Many people with a goal of lifting heavy weights eat a great deal, trying to choose their calories wisely so they put on more muscle than fat. You can’t bulk without putting on some fat. If this prospect appals you, consider why you wish to be bulkier. While the prospect of gaining muscle slowly without putting on fat has its appeal, most bodybuilders consider it more efficient to alternate between bulking cycles and cutting cycles – putting on the muscle and fat then losing the fat separately – yo-yo dieting.
Hey, slortar, Stratocaster, and others - thanks for the perspective and education on the relationship between your muscle gain, weight loss, and workout intensity. That was very illuminating.
Like I said, I don’t really belong in this discussion, so I appreciate that I’ve been able to learn some things from the various posts. I’ve always figured that I could gain about 1 lb. of muscle per month, but I’m definitely ectomorphic and haven’t really experimented a lot. The calorie consumption and muscle gain that you guys are talking about are definitely not sustainable by my body physiology.
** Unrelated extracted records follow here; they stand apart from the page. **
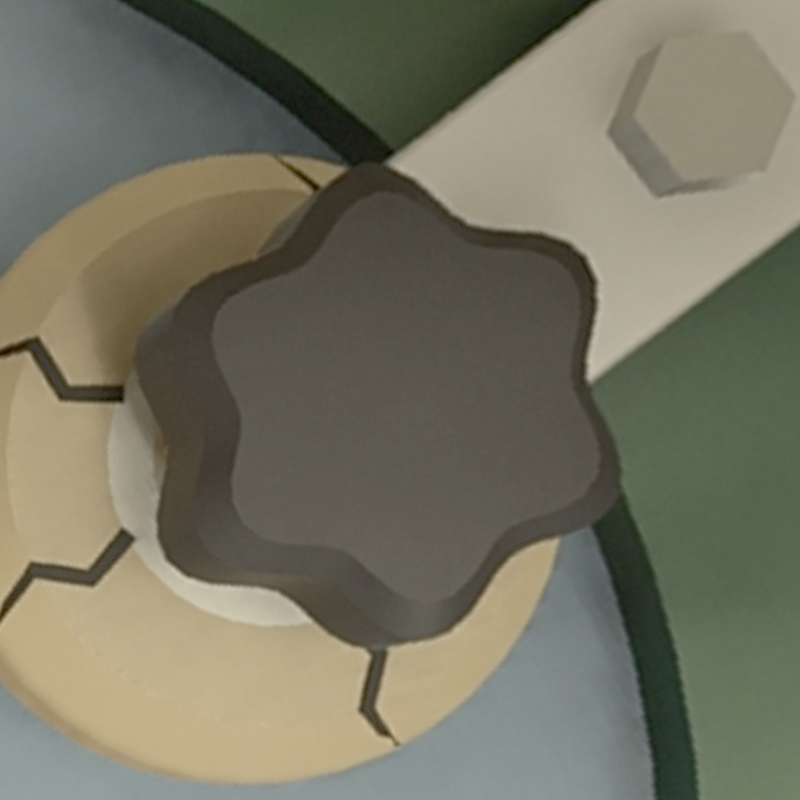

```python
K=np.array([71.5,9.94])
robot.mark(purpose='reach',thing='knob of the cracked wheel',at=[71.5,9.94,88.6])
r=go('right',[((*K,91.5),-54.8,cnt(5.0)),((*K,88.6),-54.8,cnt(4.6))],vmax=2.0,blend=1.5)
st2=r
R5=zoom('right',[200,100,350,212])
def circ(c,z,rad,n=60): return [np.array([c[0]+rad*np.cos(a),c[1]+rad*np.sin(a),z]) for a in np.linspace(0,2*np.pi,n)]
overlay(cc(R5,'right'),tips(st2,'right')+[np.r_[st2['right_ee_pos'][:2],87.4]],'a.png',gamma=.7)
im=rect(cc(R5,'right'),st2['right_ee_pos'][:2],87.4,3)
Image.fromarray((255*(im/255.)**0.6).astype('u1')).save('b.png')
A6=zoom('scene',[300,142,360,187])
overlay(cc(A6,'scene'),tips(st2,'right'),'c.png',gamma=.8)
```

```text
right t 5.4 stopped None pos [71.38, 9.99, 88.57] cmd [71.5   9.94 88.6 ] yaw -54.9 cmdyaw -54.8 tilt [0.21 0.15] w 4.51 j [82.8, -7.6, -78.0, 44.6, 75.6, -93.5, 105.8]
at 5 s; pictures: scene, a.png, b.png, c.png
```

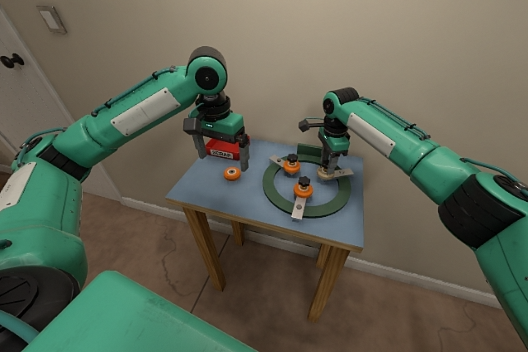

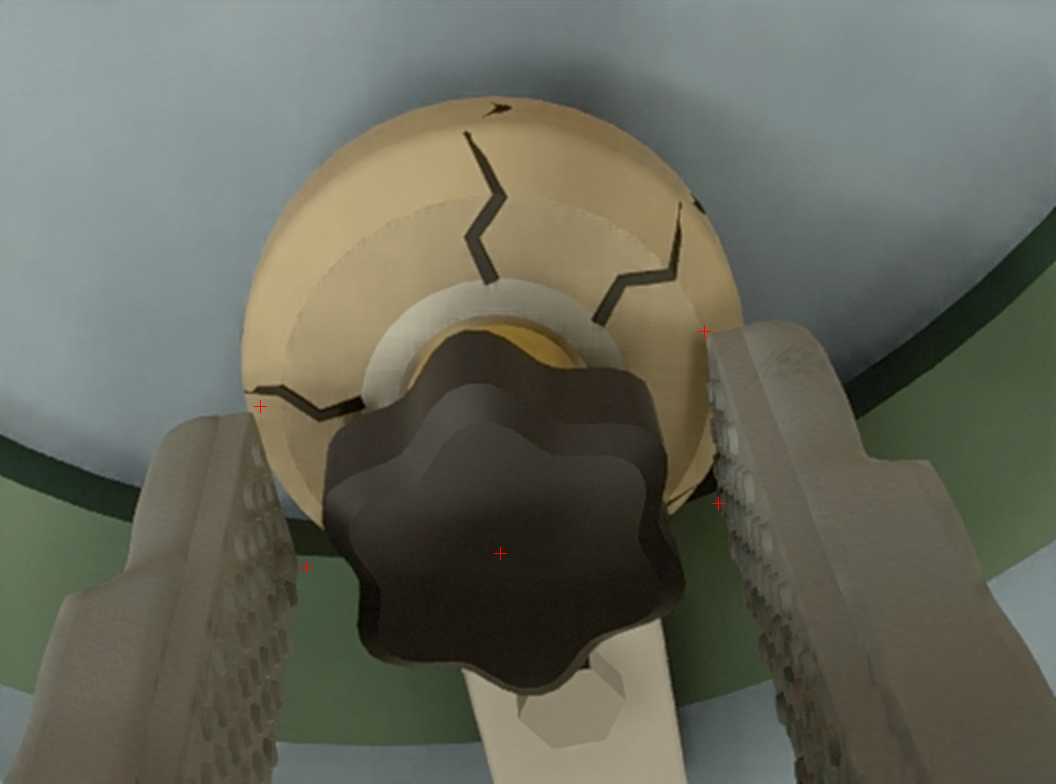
This also gives me a wake-up call for why some of my workouts (running for me) are low quality - I’m trying to drop a couple of pounds, so my calorie consumption can be kind of erratic day-to-day. (I’m well below 10% body fat, but want to experiment with going a bit leaner - and I have a hard time being dilligent on a weight loss program, when there aren’t deadlines built in.) Sounds like what I should accept is a low-quality week or two while I reduce calories, then increase excersize intensity as I go back up to normal eating. Cheers.
This is what I’m planning on doing, using the small goals slortar suggests. I’ll gain 2-2½ kg, then cut down the volume and go on a cutting cycle, then start bulking again. How should I regulate the cutting cycle? Should I keep cutting until I’ve lost all or a portion of the weight I’ve gained? Should I go by waist measurement or some other method?
Your goal is to be bulkier by gaining muscle and not fat. You could try to gain a small amount of weight (2-2.5 kg seems reasonable) or just eat heavily for a certain small interval of time (do it for two weeks and reevaluate how you are doing every two weeks).
The idea with cutting is to keep most of the muscle you have gained while losing the fat. Since muscle is heavier than fat, you might not lose lots of weight while cutting, depending on how much fat vs. muscle you’ve put on, and how much original fat you’ve lost through exercising. Waist size (especially if you are like me and put on fat mainly around the stomach) or other body measurements would therefore be more useful than weight alone, which can be very imprecise.
Yep.
Chinups = primarily lats and biceps, some upper body stabilizer work.
Pick a grip that’s comfortable for you. It really doesn’t matter if you go wide or not. I use a shoulder-width grip as anything wider really messes with my shoulders.
Pronated (palms out, also known as pullups), lats are worked a little bit harder, biceps a bit less. Supinated (palms facing you, commonly called chins), biceps are worked a bit more. There are also a ton of other grips you can experiment with, but those are the two most common. Personally, I do supinated, with more weight.